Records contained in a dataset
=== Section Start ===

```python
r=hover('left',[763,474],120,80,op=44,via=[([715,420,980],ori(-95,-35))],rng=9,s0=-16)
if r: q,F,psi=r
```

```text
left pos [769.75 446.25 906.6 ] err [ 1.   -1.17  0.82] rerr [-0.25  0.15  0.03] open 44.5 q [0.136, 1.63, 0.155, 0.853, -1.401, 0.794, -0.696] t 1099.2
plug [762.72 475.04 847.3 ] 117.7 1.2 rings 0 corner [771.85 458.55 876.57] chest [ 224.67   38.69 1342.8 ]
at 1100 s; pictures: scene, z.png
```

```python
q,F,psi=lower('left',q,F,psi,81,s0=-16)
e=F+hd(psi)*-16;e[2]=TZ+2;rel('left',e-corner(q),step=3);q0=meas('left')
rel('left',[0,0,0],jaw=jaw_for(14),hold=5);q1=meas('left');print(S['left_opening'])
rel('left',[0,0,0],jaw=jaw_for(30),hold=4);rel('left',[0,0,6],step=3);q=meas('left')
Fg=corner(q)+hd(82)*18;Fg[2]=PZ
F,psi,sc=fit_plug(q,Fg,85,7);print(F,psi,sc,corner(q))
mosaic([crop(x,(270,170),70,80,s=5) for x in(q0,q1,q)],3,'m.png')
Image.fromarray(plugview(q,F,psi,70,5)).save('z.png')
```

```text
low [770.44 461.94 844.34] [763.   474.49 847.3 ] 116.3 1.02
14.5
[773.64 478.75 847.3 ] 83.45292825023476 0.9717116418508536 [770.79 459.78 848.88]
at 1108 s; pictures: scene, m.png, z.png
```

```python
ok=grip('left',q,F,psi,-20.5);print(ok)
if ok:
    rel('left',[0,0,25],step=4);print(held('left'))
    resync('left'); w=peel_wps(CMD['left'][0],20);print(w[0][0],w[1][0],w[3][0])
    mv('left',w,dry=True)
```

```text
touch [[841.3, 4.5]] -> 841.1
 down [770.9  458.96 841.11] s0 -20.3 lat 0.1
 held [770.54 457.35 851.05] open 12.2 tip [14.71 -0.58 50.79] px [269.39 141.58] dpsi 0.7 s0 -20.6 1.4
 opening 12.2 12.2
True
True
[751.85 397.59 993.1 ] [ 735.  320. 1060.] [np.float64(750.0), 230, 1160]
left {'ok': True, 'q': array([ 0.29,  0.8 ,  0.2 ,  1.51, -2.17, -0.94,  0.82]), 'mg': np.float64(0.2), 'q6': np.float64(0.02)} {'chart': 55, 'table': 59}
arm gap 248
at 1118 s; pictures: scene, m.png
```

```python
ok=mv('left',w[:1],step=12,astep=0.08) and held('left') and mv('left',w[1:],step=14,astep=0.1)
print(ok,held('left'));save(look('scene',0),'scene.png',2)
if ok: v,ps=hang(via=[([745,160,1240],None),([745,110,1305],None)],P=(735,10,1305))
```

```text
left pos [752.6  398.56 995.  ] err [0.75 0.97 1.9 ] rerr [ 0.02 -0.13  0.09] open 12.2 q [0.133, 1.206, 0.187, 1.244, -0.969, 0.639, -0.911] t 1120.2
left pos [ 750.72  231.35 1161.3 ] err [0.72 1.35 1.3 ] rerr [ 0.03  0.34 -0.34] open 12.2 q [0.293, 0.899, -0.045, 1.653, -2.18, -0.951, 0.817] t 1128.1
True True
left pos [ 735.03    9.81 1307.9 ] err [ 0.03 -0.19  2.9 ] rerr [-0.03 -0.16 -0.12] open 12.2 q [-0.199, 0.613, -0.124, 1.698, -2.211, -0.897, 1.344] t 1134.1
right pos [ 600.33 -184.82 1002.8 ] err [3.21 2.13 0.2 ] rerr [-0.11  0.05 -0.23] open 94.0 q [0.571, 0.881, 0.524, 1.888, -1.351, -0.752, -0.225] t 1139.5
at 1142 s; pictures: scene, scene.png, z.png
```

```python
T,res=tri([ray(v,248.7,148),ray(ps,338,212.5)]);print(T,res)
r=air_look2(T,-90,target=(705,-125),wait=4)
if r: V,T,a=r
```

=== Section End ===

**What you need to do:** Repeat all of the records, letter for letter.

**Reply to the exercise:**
```python
r=hover('left',[763,474],120,80,op=44,via=[([715,420,980],ori(-95,-35))],rng=9,s0=-16)
if r: q,F,psi=r
```

```text
left pos [769.75 446.25 906.6 ] err [ 1.   -1.17  0.82] rerr [-0.25  0.15  0.03] open 44.5 q [0.136, 1.63, 0.155, 0.853, -1.401, 0.794, -0.696] t 1099.2
plug [762.72 475.04 847.3 ] 117.7 1.2 rings 0 corner [771.85 458.55 876.57] chest [ 224.67   38.69 1342.8 ]
at 1100 s; pictures: scene, z.png
```

```python
q,F,psi=lower('left',q,F,psi,81,s0=-16)
e=F+hd(psi)*-16;e[2]=TZ+2;rel('left',e-corner(q),step=3);q0=meas('left')
rel('left',[0,0,0],jaw=jaw_for(14),hold=5);q1=meas('left');print(S['left_opening'])
rel('left',[0,0,0],jaw=jaw_for(30),hold=4);rel('left',[0,0,6],step=3);q=meas('left')
Fg=corner(q)+hd(82)*18;Fg[2]=PZ
F,psi,sc=fit_plug(q,Fg,85,7);print(F,psi,sc,corner(q))
mosaic([crop(x,(270,170),70,80,s=5) for x in(q0,q1,q)],3,'m.png')
Image.fromarray(plugview(q,F,psi,70,5)).save('z.png')
```

```text
low [770.44 461.94 844.34] [763.   474.49 847.3 ] 116.3 1.02
14.5
[773.64 478.75 847.3 ] 83.45292825023476 0.9717116418508536 [770.79 459.78 848.88]
at 1108 s; pictures: scene, m.png, z.png
```

```python
ok=grip('left',q,F,psi,-20.5);print(ok)
if ok:
    rel('left',[0,0,25],step=4);print(held('left'))
    resync('left'); w=peel_wps(CMD['left'][0],20);print(w[0][0],w[1][0],w[3][0])
    mv('left',w,dry=True)
```

```text
touch [[841.3, 4.5]] -> 841.1
 down [770.9  458.96 841.11] s0 -20.3 lat 0.1
 held [770.54 457.35 851.05] open 12.2 tip [14.71 -0.58 50.79] px [269.39 141.58] dpsi 0.7 s0 -20.6 1.4
 opening 12.2 12.2
True
True
[751.85 397.59 993.1 ] [ 735.  320. 1060.] [np.float64(750.0), 230, 1160]
left {'ok': True, 'q': array([ 0.29,  0.8 ,  0.2 ,  1.51, -2.17, -0.94,  0.82]), 'mg': np.float64(0.2), 'q6': np.float64(0.02)} {'chart': 55, 'table': 59}
arm gap 248
at 1118 s; pictures: scene, m.png
```

```python
ok=mv('left',w[:1],step=12,astep=0.08) and held('left') and mv('left',w[1:],step=14,astep=0.1)
print(ok,held('left'));save(look('scene',0),'scene.png',2)
if ok: v,ps=hang(via=[([745,160,1240],None),([745,110,1305],None)],P=(735,10,1305))
```

```text
left pos [752.6  398.56 995.  ] err [0.75 0.97 1.9 ] rerr [ 0.02 -0.13  0.09] open 12.2 q [0.133, 1.206, 0.187, 1.244, -0.969, 0.639, -0.911] t 1120.2
left pos [ 750.72  231.35 1161.3 ] err [0.72 1.35 1.3 ] rerr [ 0.03  0.34 -0.34] open 12.2 q [0.293, 0.899, -0.045, 1.653, -2.18, -0.951, 0.817] t 1128.1
True True
left pos [ 735.03    9.81 1307.9 ] err [ 0.03 -0.19  2.9 ] rerr [-0.03 -0.16 -0.12] open 12.2 q [-0.199, 0.613, -0.124, 1.698, -2.211, -0.897, 1.344] t 1134.1
right pos [ 600.33 -184.82 1002.8 ] err [3.21 2.13 0.2 ] rerr [-0.11  0.05 -0.23] open 94.0 q [0.571, 0.881, 0.524, 1.888, -1.351, -0.752, -0.225] t 1139.5
at 1142 s; pictures: scene, scene.png, z.png
```

```python
T,res=tri([ray(v,248.7,148),ray(ps,338,212.5)]);print(T,res)
r=air_look2(T,-90,target=(705,-125),wait=4)
if r: V,T,a=r
```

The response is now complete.